A pandemia afetou a vida de milhões de pessoas mundo afora, acarretando um impacto em nível global ainda não visto na história da humanidade. Vidas se perderam, outras foram transformadas, costumes e comportamentos alterados não se sabe até quando.
Nações fecharam fronteiras, governos tiveram que se reinventar, cortando gastos e instituindo políticas assistenciais, ao mesmo tempo em que incentivavam a busca da cura para o mal. Setores primário, secundário e terciário aceleraram o processo de adaptação e as organizações precisaram se reinventar de todas as formas para continuar levando produtos e serviços aos seus públicos.
Na esteira das mudanças, o Judiciário vem consolidando um processo de profunda transformação, avançando significativamente em várias frentes. Tendo a tecnologia como aliada, acelerou sua modernização no último ano, o que marcou, definitivamente, a passagem do papel para as telas de computador e smartphones.
Mas essa atuação e os resultados dela advindos, tal como agora visto com mais pujança, faz parte de um movimento que ganhou força há 17 anos, com o advento da Emenda Constitucional 45/2004, permitindo que o Judiciário saísse de sua “caixa-preta” e pudesse, definitivamente, ter contato com a luz que o guia na consolidação dos direitos e garantias constitucionais.
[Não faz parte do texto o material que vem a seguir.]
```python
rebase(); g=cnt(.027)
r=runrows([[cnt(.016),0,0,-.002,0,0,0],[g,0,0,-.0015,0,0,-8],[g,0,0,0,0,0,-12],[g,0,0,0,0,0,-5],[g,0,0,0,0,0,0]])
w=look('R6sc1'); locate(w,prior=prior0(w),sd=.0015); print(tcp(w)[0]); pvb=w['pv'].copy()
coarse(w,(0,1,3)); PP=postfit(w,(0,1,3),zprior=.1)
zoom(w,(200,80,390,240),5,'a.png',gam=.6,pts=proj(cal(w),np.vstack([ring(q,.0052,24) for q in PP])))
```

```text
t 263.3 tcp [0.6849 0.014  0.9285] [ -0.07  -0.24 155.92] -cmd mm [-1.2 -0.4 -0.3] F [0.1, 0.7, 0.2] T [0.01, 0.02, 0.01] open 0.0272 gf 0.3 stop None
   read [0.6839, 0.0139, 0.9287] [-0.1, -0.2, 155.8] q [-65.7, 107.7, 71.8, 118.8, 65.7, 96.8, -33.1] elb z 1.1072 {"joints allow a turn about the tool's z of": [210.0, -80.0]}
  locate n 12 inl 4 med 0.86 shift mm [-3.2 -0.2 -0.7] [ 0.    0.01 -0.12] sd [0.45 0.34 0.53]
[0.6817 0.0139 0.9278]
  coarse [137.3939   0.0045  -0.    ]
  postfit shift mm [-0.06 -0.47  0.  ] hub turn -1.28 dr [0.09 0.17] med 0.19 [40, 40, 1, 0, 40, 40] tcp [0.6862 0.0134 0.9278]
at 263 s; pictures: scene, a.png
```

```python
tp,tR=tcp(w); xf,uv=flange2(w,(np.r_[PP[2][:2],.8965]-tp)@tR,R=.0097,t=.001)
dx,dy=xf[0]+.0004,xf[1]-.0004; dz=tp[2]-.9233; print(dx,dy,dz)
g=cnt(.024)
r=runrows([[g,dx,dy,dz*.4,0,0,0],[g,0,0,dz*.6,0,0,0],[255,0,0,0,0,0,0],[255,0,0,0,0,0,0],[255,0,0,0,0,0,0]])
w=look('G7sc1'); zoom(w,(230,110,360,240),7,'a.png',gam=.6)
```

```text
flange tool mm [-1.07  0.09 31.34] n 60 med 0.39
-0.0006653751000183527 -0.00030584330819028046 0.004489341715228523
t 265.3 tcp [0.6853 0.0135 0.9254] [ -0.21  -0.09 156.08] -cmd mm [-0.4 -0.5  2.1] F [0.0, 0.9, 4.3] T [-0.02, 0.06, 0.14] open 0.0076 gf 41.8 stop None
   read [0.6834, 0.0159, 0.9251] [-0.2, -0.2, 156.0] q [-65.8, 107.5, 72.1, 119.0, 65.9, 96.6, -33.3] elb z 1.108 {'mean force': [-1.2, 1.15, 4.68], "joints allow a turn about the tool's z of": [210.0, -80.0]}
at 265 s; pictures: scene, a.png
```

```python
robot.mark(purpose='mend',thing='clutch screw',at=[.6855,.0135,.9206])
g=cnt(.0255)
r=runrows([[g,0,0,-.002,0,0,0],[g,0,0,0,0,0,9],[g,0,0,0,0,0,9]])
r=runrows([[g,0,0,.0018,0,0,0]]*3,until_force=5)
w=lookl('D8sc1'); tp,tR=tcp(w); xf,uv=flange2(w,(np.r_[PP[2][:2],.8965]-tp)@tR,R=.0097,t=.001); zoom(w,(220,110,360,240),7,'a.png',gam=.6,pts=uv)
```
Hoje, vemos uma Justiça mais atuante, que dialoga com diversos segmentos sociais, das mais altas instituições, ao cidadão dito comum, que representa uma entidade de bairro ou mesmo que bate às portas das unidades judiciárias para requerer algum direito.
Uma Justiça sem preconceitos, que não vê limites geográficos, que transcende fronteiras somente para ouvir o cidadão. Vemos essa atuação no trabalho da Ouvidoria, que está em vários canais de comunicação com a sociedade, que ruma aos mais longínquos municípios para receber reclamações e sugestões de como a Justiça pode avançar.
Da mesma forma são as audiências públicas, presididas por juízes e juízas aos quatro cantos do Estado, para debater temas da ordem do dia de cada municipalidade. É a Justiça em sintonia com o clamor social!
Recentemente, há cerca de uma semana, deparei-me com uma notícia que falava da ação itinerante da Corregedoria Geral da Justiça do Maranhão, por meio de visitas técnicas, em várias comarcas do Estado. Pelas comarcas percorridas e a quilometragem acumulada, certamente um trabalho exaustivo, mas, ao mesmo tempo, gratificante para quem faz a Justiça com a alma.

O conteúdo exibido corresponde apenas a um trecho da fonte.